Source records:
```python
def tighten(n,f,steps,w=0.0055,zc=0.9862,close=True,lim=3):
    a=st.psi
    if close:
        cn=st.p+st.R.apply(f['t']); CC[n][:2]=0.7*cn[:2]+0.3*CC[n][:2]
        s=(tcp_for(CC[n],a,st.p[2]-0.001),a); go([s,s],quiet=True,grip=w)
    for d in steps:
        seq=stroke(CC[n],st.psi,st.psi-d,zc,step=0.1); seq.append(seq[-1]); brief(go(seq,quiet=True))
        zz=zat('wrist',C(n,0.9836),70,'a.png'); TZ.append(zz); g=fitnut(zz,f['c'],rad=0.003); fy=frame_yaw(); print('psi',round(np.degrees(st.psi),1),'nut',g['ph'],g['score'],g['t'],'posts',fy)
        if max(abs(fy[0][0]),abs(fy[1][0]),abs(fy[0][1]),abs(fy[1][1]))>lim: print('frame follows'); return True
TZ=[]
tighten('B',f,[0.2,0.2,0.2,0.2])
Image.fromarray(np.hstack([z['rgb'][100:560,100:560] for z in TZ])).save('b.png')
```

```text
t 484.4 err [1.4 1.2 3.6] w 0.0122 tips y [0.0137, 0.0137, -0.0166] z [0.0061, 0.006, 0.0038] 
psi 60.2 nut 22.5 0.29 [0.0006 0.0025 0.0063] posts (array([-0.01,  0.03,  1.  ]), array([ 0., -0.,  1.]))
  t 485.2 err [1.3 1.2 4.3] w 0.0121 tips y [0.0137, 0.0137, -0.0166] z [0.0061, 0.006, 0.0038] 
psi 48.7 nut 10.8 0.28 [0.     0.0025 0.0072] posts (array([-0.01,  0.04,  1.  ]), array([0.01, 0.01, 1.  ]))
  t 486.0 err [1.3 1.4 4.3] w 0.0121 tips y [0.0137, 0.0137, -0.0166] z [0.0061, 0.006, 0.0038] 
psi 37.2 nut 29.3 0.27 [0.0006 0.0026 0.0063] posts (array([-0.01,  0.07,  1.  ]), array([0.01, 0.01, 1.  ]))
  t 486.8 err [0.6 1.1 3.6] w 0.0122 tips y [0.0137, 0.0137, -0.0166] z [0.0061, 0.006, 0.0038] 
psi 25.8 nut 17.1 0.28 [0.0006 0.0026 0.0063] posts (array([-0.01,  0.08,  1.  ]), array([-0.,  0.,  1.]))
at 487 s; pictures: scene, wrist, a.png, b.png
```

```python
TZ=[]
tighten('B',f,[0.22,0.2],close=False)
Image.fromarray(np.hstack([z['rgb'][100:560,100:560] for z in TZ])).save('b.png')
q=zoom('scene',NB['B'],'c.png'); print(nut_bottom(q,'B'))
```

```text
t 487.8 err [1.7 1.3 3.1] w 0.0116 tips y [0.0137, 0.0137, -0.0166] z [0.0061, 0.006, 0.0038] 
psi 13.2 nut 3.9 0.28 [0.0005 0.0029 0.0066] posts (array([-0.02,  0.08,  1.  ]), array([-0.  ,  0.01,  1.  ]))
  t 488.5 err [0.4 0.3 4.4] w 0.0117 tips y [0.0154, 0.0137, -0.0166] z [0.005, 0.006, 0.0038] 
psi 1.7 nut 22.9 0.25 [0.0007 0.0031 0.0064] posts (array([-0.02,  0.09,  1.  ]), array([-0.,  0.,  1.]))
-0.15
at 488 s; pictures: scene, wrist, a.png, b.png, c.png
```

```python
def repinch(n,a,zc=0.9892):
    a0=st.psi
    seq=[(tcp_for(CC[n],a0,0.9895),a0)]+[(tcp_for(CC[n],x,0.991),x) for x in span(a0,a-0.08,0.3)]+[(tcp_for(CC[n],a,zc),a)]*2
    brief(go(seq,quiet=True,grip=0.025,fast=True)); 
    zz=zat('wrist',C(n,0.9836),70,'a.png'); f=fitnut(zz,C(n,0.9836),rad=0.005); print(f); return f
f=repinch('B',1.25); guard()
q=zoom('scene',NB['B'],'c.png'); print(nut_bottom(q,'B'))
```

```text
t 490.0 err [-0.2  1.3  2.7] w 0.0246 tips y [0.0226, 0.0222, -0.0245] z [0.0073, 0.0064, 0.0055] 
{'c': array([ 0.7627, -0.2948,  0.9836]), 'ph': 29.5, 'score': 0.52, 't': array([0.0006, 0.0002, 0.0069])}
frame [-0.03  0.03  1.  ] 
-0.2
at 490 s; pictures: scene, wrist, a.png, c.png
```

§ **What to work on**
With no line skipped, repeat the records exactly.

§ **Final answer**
```python
def tighten(n,f,steps,w=0.0055,zc=0.9862,close=True,lim=3):
    a=st.psi
    if close:
        cn=st.p+st.R.apply(f['t']); CC[n][:2]=0.7*cn[:2]+0.3*CC[n][:2]
        s=(tcp_for(CC[n],a,st.p[2]-0.001),a); go([s,s],quiet=True,grip=w)
    for d in steps:
        seq=stroke(CC[n],st.psi,st.psi-d,zc,step=0.1); seq.append(seq[-1]); brief(go(seq,quiet=True))
        zz=zat('wrist',C(n,0.9836),70,'a.png'); TZ.append(zz); g=fitnut(zz,f['c'],rad=0.003); fy=frame_yaw(); print('psi',round(np.degrees(st.psi),1),'nut',g['ph'],g['score'],g['t'],'posts',fy)
        if max(abs(fy[0][0]),abs(fy[1][0]),abs(fy[0][1]),abs(fy[1][1]))>lim: print('frame follows'); return True
TZ=[]
tighten('B',f,[0.2,0.2,0.2,0.2])
Image.fromarray(np.hstack([z['rgb'][100:560,100:560] for z in TZ])).save('b.png')
```

```text
t 484.4 err [1.4 1.2 3.6] w 0.0122 tips y [0.0137, 0.0137, -0.0166] z [0.0061, 0.006, 0.0038] 
psi 60.2 nut 22.5 0.29 [0.0006 0.0025 0.0063] posts (array([-0.01,  0.03,  1.  ]), array([ 0., -0.,  1.]))
  t 485.2 err [1.3 1.2 4.3] w 0.0121 tips y [0.0137, 0.0137, -0.0166] z [0.0061, 0.006, 0.0038] 
psi 48.7 nut 10.8 0.28 [0.     0.0025 0.0072] posts (array([-0.01,  0.04,  1.  ]), array([0.01, 0.01, 1.  ]))
  t 486.0 err [1.3 1.4 4.3] w 0.0121 tips y [0.0137, 0.0137, -0.0166] z [0.0061, 0.006, 0.0038] 
psi 37.2 nut 29.3 0.27 [0.0006 0.0026 0.0063] posts (array([-0.01,  0.07,  1.  ]), array([0.01, 0.01, 1.  ]))
  t 486.8 err [0.6 1.1 3.6] w 0.0122 tips y [0.0137, 0.0137, -0.0166] z [0.0061, 0.006, 0.0038] 
psi 25.8 nut 17.1 0.28 [0.0006 0.0026 0.0063] posts (array([-0.01,  0.08,  1.  ]), array([-0.,  0.,  1.]))
at 487 s; pictures: scene, wrist, a.png, b.png
```

```python
TZ=[]
tighten('B',f,[0.22,0.2],close=False)
Image.fromarray(np.hstack([z['rgb'][100:560,100:560] for z in TZ])).save('b.png')
q=zoom('scene',NB['B'],'c.png'); print(nut_bottom(q,'B'))
```

```text
t 487.8 err [1.7 1.3 3.1] w 0.0116 tips y [0.0137, 0.0137, -0.0166] z [0.0061, 0.006, 0.0038] 
psi 13.2 nut 3.9 0.28 [0.0005 0.0029 0.0066] posts (array([-0.02,  0.08,  1.  ]), array([-0.  ,  0.01,  1.  ]))
  t 488.5 err [0.4 0.3 4.4] w 0.0117 tips y [0.0154, 0.0137, -0.0166] z [0.005, 0.006, 0.0038] 
psi 1.7 nut 22.9 0.25 [0.0007 0.0031 0.0064] posts (array([-0.02,  0.09,  1.  ]), array([-0.,  0.,  1.]))
-0.15
at 488 s; pictures: scene, wrist, a.png, b.png, c.png
```

```python
def repinch(n,a,zc=0.9892):
    a0=st.psi
    seq=[(tcp_for(CC[n],a0,0.9895),a0)]+[(tcp_for(CC[n],x,0.991),x) for x in span(a0,a-0.08,0.3)]+[(tcp_for(CC[n],a,zc),a)]*2
    brief(go(seq,quiet=True,grip=0.025,fast=True)); 
    zz=zat('wrist',C(n,0.9836),70,'a.png'); f=fitnut(zz,C(n,0.9836),rad=0.005); print(f); return f
f=repinch('B',1.25); guard()
q=zoom('scene',NB['B'],'c.png'); print(nut_bottom(q,'B'))
```

```text
t 490.0 err [-0.2  1.3  2.7] w 0.0246 tips y [0.0226, 0.0222, -0.0245] z [0.0073, 0.0064, 0.0055] 
{'c': array([ 0.7627, -0.2948,  0.9836]), 'ph': 29.5, 'score': 0.52, 't': array([0.0006, 0.0002, 0.0069])}
frame [-0.03  0.03  1.  ] 
-0.2
at 490 s; pictures: scene, wrist, a.png, c.png
```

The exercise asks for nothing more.